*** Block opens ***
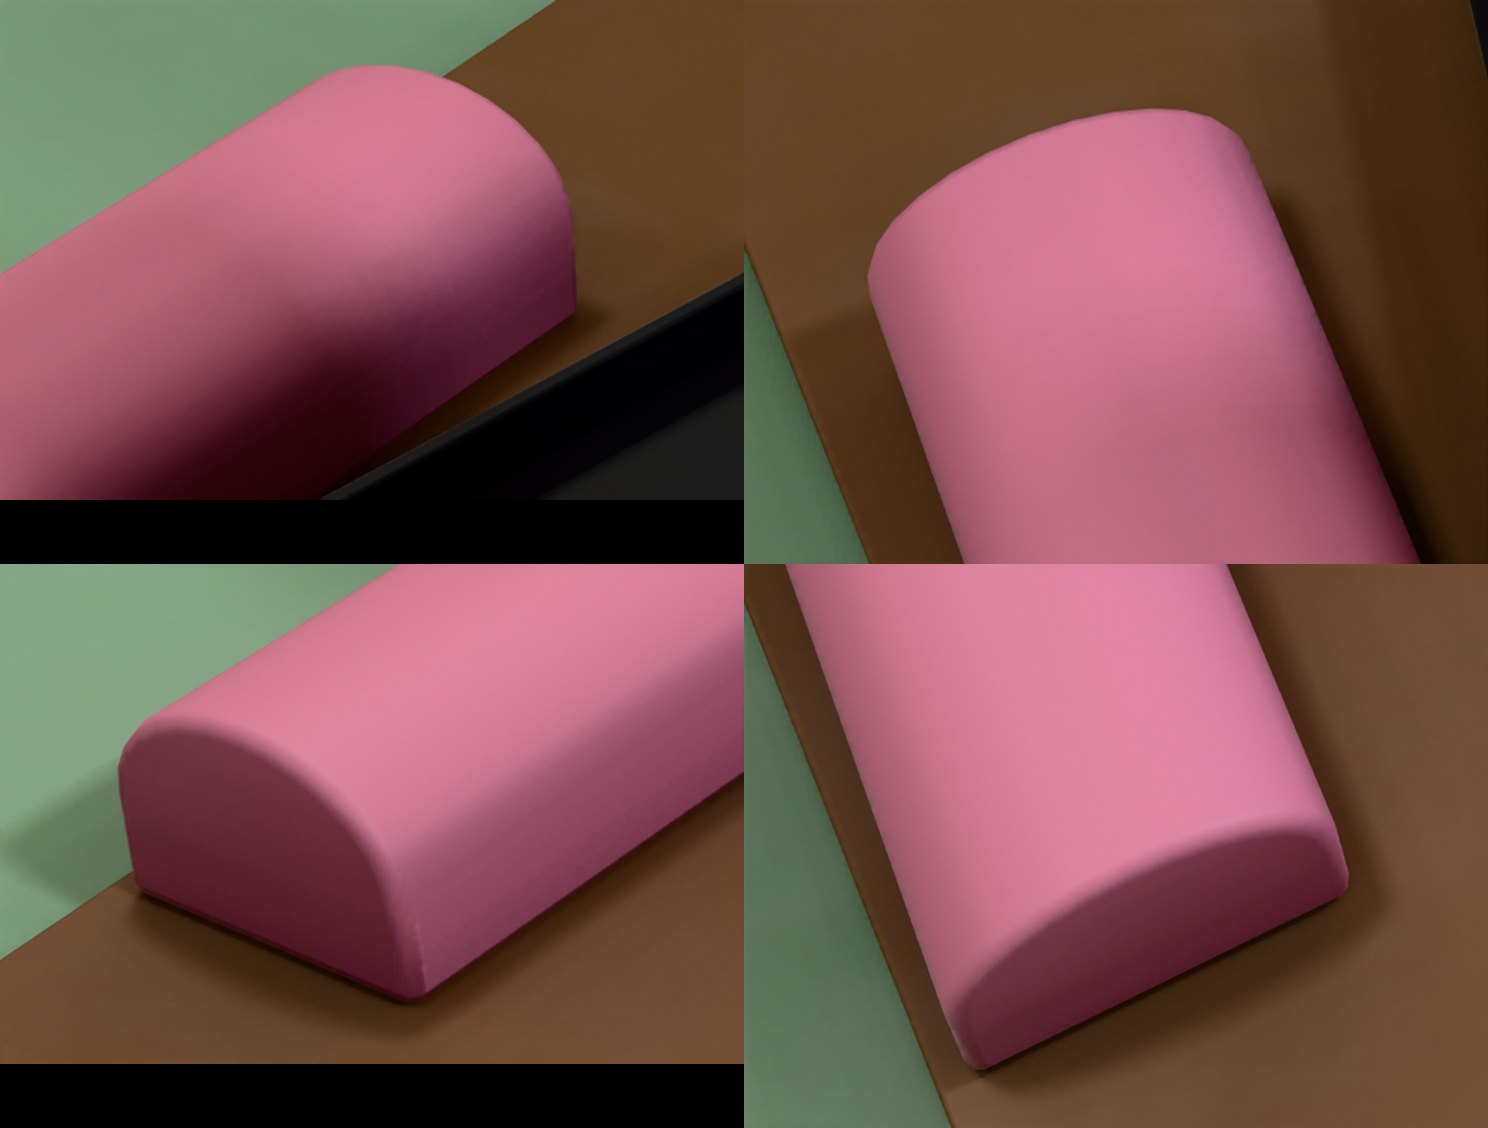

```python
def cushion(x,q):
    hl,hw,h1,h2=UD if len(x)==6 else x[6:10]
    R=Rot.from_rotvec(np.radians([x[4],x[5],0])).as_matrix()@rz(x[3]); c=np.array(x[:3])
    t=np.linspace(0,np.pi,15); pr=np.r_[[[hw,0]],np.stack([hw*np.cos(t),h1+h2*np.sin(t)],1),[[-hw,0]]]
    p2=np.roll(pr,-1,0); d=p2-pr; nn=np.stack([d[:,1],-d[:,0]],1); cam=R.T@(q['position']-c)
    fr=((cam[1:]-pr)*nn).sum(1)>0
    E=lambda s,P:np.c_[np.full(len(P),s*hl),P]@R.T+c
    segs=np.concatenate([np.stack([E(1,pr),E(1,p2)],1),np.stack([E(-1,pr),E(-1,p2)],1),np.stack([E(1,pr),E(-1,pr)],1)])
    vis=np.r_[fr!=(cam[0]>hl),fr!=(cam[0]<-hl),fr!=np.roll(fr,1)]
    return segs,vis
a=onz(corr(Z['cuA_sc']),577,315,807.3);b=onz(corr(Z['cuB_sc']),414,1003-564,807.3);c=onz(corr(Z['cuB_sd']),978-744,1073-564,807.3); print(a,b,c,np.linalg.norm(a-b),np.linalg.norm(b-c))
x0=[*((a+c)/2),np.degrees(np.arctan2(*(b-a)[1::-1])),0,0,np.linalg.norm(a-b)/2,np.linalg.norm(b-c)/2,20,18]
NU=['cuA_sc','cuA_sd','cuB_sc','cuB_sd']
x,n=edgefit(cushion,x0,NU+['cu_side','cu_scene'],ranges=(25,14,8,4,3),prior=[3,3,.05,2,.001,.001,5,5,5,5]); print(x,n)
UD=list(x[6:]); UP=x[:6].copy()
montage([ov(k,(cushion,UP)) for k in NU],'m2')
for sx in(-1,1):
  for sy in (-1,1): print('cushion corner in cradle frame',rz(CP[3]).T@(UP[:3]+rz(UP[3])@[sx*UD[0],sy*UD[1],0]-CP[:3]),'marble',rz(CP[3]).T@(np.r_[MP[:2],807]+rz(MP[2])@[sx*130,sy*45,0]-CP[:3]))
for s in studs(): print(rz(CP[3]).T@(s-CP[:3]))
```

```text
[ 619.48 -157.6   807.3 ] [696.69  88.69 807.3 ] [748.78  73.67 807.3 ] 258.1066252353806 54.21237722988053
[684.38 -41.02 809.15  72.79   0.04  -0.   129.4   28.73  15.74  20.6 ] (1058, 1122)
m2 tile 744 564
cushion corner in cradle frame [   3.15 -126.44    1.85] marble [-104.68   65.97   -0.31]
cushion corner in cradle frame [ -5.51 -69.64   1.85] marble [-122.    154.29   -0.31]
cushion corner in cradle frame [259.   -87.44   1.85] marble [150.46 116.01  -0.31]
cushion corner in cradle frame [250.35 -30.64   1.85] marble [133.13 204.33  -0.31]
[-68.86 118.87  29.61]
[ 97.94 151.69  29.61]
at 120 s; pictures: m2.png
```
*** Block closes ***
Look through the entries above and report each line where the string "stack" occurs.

    t=np.linspace(0,np.pi,15); pr=np.r_[[[hw,0]],np.stack([hw*np.cos(t),h1+h2*np.sin(t)],1),[[-hw,0]]]
    p2=np.roll(pr,-1,0); d=p2-pr; nn=np.stack([d[:,1],-d[:,0]],1); cam=R.T@(q['position']-c)
    segs=np.concatenate([np.stack([E(1,pr),E(1,p2)],1),np.stack([E(-1,pr),E(-1,p2)],1),np.stack([E(1,pr),E(-1,pr)],1)])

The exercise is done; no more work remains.